Русско-Японская Война (Воспоминания) | страница 12
У самого Гунжудина поезд наш был задержан на несколько часов: японский разъезд взорвал небольшой железнодорожный мост на последнем перегоне. Когда путь был исправлен, мы тронулись дальше и к вечеру, на 48-й день путешествия, прибыли по назначению.
Гунжулин — маленькая станция южной ветки Восточно-Китайской дороги стал центром расстроенной после небывалого разгрома полумиллионной армии.

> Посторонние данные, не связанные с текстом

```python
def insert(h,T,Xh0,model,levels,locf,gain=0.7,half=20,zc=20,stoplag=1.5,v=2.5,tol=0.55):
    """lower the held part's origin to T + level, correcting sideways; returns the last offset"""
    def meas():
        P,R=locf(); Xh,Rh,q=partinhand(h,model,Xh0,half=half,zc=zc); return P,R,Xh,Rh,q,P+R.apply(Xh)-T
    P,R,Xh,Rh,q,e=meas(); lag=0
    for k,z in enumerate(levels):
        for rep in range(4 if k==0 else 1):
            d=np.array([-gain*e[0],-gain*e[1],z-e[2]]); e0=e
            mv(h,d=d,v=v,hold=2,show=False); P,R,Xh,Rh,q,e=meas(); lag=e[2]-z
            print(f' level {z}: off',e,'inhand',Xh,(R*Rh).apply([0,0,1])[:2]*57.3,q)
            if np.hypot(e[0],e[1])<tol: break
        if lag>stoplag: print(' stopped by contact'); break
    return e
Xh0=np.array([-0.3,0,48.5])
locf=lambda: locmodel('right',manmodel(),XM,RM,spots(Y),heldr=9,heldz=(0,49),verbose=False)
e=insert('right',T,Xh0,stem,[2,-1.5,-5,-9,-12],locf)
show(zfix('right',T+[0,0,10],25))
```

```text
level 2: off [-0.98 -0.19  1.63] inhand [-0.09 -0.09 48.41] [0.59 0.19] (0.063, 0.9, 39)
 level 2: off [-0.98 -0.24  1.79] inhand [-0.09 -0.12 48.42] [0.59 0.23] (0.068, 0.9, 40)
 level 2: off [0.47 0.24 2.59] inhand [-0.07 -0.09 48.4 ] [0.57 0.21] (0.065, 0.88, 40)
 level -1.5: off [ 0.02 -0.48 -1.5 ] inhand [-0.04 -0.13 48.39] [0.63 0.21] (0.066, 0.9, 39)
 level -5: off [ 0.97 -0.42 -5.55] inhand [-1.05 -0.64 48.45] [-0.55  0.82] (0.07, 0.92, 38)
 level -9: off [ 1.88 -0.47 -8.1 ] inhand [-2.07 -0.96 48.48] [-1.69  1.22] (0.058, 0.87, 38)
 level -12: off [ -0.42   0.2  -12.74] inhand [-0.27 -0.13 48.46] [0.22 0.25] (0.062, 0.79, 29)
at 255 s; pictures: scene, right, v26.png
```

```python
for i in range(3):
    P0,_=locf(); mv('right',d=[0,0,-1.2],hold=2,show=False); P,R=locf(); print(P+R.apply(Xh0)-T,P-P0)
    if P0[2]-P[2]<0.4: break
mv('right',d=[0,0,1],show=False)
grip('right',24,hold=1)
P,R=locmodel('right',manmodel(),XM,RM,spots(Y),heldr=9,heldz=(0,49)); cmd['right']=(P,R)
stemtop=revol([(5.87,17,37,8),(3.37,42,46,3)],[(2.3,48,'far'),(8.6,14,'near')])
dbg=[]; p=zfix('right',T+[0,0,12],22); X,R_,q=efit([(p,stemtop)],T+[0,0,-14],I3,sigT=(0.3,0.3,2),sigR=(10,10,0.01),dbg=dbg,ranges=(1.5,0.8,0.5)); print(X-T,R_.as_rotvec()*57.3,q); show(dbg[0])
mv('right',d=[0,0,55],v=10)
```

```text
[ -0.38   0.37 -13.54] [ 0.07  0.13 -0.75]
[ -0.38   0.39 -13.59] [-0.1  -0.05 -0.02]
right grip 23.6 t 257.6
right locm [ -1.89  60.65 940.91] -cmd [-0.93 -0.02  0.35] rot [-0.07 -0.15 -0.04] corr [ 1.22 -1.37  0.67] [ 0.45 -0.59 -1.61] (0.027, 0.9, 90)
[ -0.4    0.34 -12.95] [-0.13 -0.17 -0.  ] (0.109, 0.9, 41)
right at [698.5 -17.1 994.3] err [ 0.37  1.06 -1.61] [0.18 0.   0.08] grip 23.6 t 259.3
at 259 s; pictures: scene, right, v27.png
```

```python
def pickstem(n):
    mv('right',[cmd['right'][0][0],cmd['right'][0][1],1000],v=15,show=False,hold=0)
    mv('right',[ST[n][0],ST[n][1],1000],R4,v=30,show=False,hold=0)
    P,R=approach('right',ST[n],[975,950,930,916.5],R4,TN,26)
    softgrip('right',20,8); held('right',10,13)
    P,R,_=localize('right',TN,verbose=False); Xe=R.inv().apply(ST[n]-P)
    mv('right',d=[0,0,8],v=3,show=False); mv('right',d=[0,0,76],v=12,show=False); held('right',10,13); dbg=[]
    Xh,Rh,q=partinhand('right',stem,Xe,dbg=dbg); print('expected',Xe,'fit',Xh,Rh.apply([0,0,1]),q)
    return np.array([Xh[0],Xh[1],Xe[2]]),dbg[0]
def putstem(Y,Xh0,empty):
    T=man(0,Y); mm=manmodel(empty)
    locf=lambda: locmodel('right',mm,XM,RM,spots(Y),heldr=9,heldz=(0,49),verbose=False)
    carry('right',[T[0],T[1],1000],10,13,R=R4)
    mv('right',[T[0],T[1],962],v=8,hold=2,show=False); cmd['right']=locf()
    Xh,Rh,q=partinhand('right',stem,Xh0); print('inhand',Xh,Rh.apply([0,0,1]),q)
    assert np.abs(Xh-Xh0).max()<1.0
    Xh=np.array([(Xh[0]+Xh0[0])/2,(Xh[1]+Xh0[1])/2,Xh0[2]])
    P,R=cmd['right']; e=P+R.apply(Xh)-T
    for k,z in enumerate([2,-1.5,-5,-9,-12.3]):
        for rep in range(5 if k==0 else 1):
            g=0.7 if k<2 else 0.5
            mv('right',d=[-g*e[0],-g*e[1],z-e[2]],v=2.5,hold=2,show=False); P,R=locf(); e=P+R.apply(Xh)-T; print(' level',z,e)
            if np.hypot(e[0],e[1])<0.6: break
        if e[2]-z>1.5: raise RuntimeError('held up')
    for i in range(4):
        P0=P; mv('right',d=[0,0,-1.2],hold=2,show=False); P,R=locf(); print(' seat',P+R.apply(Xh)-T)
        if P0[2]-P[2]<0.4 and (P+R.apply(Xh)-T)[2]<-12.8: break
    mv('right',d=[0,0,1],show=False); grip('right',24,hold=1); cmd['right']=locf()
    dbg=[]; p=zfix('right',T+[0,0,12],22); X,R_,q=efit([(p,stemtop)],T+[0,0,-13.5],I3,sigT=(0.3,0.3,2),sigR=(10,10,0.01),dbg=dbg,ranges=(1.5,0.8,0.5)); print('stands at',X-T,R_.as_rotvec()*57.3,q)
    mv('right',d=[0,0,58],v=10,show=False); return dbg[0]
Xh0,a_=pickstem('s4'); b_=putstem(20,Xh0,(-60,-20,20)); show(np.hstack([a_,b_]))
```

Небольшой вокзал, как и в Харбине, был битком набит офицерами, врачами, интендантами и сестрами милосердия. Проникнуть в буфетный зал было немыслимо и офицеры составляли длинную очередь, чтобы добраться до буфета и там закусить окаменелой колбасой или выпить стакан полухолодного мутного чаю.
Через два часа после прибытия эшелон был разгружен, орудия и зарядные ящики — запряжены и, с наступлением сумерок, батарея двинулась со станции на отведенный ей бивак.
Так как все находившиеся вокруг станции казенные здания, домики железнодорожных служащих и казармы пограничников были заняты штабами, канцеляриями и лазаретами, нам пришлось расположиться на ночлег под открытым небом.
Было уже поздно, люди устали. Поэтому, разбив коновязи и установив в «парке» орудия, солдаты разложили костры и расположились вокруг них. Никому не хотелось возиться с расстановкой палаток, которые нужно было доставать из обозных повозок.
Офицеры, кроме командира, оставшегося на станции со своим неизменные спутником Сахаровым, расположились пить чай также вокруг костра. Напившись чаю и завернувшись в бурки, мы, несмотря на сильный холод, быстро заснули. Ночью костер погас, но мы этого не заметили. Проснувшись на рассвете, я понял, почему мне под буркой стало теплее; за ночь выпад снег и покрыл нас толстым пушистым слоем. Взглянув на моих соседей по ночлегу, я увидел огромные кучи снега, из которых подымался пар.
Тому, кто никогда не бывал на маневрах, или в походе, незнакома картина ночного бивака. А картина эта не только оригинальна, но, пожалуй, даже поэтична. Привязанные к коновязям лошади фыркают и громко жуют сено. Иногда какая-нибудь задира, прижав уши, набрасывается на свою соседку и начинает ее кусать. Обиженная таким нападением соседка визжит и брыкается. На шум подбегает дневальный и громкими окликами разгоняет драчунов. Когда возня на коновязи стихает, слышатся приглушенные голоса переговаривающихся дневальных. В ночной тишине отчетливо раздаются шаги совершающего в «парке» обход часового.
С рассветом бивак оживает. Солдаты со смехом борятся друг с другом, чтобы отогреть закоченевшие за ночь руки и ноги, шумно умываются и, вскочив на неоседланных лошадей, отправляются на водопой. Взводные громко покрикивают, стараясь установить порядок, но лошади, также продрогшие за ночь, не слушаются начальства и, распустив хвосты, прыгают («козлят»), пытаясь сбросить с себя всадников" Но, напрыгавшись и напившись, лошади успокаиваются. Начинается "уборка" — тщательный туалет лошадей, которые ежатся и жмутся от скребниц. Затем раздается команда: "навешивать торбы" (мешки с овсом). Когда лошади напоены, вычищены и накормлены, тогда и солдаты приступают к чаепитию. Офицеры еще спят, и сонные денщики начищают их сапоги и ставят самовары.